Furthermore, we could argue that packet capture tools can be turned on by admins on all desktops and these could be logged onto a common location from which Splunk can read and populate the events. In practice, seldom do we enable such applications by default without user opt in on grounds of privacy and security even for employees of an organization. Besides it leads to more maintenance overhead with very little benefit for governance or security. Its more common on the other hand to selective control the intranet and internet zones, proxies etc across the organization and not go after individual computers with the exception of software updates and publishing. That said, a central log appending from multiple sources is also not common for the sake that it introduces a central point of failure, and possibly slower responsiveness on the individual users computer. That is why its better to separate this overall workflow into two separate workflows - one for pushing an app onto the individual users computer through software updates and push mechanism - and another to collect the events / log gathered by this app onto a common file or database index. The former is where our app or Fiddler will come in useful. The latter is what Splunk is very good at with its own collect and index mechanism. Our app goes an extra step over Fiddler in that it collects the packet captures and forwards to Splunk. This way we have absolutely no problems in utilizing the best of both for the number of individual user computers in an organization.
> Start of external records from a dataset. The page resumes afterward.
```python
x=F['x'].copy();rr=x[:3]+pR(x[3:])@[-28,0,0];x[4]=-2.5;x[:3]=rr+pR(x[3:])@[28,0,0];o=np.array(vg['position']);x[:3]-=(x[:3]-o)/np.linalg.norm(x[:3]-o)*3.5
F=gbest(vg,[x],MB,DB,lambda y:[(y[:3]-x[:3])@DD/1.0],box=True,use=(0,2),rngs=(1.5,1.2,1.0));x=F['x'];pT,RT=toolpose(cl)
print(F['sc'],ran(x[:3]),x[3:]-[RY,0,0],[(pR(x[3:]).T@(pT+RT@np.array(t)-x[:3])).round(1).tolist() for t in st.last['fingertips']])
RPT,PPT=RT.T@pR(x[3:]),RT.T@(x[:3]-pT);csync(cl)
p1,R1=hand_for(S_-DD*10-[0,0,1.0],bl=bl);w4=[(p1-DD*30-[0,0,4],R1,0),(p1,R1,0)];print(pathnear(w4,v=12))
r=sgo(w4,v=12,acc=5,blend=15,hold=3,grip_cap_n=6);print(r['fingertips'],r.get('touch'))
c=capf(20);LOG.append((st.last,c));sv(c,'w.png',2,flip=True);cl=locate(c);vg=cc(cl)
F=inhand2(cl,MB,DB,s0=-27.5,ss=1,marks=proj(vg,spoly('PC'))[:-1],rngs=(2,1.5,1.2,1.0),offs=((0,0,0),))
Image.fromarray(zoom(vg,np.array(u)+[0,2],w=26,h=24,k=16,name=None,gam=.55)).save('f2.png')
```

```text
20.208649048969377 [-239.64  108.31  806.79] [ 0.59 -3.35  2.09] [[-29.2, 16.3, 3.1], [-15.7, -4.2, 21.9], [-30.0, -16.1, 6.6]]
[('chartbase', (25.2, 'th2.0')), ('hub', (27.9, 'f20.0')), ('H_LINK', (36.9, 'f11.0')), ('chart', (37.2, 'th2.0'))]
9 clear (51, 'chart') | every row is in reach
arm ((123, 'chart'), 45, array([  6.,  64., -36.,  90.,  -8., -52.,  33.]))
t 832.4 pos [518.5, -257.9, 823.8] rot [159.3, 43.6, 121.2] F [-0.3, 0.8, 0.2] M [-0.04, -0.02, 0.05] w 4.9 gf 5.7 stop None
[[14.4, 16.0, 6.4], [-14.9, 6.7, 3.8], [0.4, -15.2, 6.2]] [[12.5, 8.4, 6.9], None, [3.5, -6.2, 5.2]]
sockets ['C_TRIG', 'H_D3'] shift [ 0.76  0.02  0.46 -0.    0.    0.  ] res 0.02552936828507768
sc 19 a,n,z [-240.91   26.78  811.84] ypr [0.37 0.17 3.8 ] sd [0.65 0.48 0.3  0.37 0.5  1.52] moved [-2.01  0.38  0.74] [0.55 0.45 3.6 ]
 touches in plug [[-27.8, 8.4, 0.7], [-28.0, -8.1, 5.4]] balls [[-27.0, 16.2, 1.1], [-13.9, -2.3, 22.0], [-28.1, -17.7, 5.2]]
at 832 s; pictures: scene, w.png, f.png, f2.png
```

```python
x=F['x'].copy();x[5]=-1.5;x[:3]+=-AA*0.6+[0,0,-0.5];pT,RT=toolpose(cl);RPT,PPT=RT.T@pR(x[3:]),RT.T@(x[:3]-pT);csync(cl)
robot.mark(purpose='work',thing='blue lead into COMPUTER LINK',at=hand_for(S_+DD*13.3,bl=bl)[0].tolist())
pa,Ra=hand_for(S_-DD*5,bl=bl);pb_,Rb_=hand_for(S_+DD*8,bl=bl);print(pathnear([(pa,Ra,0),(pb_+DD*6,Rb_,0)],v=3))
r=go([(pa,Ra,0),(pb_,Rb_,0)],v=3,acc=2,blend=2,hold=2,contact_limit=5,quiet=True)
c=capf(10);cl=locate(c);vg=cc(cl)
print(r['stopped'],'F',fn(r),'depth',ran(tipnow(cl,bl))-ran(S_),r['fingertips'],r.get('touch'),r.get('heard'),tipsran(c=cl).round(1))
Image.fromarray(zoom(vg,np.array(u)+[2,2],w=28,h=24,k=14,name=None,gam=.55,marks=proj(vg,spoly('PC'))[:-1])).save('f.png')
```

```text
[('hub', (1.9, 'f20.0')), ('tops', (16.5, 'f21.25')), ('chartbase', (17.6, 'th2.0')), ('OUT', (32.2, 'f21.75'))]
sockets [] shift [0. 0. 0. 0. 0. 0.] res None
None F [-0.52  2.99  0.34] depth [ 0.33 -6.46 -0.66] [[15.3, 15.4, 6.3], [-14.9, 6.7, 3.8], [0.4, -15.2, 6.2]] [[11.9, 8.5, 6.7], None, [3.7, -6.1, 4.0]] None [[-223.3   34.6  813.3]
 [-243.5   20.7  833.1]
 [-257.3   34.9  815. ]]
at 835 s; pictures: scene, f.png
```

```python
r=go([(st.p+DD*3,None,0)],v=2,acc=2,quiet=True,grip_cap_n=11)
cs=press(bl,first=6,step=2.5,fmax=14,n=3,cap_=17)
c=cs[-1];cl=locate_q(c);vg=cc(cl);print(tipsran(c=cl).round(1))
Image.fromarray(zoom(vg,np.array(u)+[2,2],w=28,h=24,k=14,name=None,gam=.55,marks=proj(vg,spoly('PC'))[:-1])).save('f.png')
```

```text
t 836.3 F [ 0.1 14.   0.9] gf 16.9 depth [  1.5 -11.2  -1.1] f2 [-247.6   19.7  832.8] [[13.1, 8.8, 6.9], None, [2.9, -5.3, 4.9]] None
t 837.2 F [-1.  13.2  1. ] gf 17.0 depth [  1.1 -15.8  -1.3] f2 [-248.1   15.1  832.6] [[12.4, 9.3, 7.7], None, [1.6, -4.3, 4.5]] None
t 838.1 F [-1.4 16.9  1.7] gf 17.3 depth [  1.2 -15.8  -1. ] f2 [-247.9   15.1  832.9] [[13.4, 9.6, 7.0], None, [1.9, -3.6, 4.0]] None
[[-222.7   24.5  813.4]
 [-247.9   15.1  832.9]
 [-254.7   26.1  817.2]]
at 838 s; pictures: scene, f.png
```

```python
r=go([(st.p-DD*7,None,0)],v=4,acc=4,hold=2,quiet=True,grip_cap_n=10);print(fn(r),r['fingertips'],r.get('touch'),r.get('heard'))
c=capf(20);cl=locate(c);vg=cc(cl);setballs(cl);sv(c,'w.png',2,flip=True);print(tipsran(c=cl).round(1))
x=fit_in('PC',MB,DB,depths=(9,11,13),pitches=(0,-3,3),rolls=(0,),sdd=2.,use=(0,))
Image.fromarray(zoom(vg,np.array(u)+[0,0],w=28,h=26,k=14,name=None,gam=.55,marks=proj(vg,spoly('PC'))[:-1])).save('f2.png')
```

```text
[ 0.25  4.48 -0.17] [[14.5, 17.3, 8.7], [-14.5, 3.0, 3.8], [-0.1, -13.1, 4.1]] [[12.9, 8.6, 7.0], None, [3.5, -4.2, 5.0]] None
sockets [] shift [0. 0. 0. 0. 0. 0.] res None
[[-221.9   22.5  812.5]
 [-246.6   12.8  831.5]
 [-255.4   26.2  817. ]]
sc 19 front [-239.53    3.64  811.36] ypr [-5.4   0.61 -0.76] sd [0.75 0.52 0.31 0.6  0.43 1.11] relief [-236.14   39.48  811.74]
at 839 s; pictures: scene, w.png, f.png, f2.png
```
We will now look at what all things a proxy does. We will try to see not only the relay behavior but also the filtering it can do. Proxies support promiscuous mode listening. In our case we have a transparent proxy that does not modify the requests or responses. Proxies can also be forward or reverse. A  forward proxy helps with anonymity in that it retrieves resources from the web on behalf of the users behind the proxy. A reverse proxy is one that secures the resources of the corporate from outside access This comes in helpful to maintain quarantine lists to stage access to the protected resources. Network address translation is a useful concept in this regard. Its also referred to as fencing when used with virtual machines. A reverse proxy can do several things such as load-balancing, authentication, decryption or caching. By treating the proxy as another server, the clients don't know which server processed the request. The reverse proxy can distribute the load to several servers which means the configuration is not just a fail over but a load balancing one.
SSL acceleration is another option where this proxy enables hardware acceleration and a central place for SSL connectivity for clients.
The proxy can also choose to serve/cache static content and facilitate compression or to communicate to the firewall server since the rules on the firewall server could now be simplified.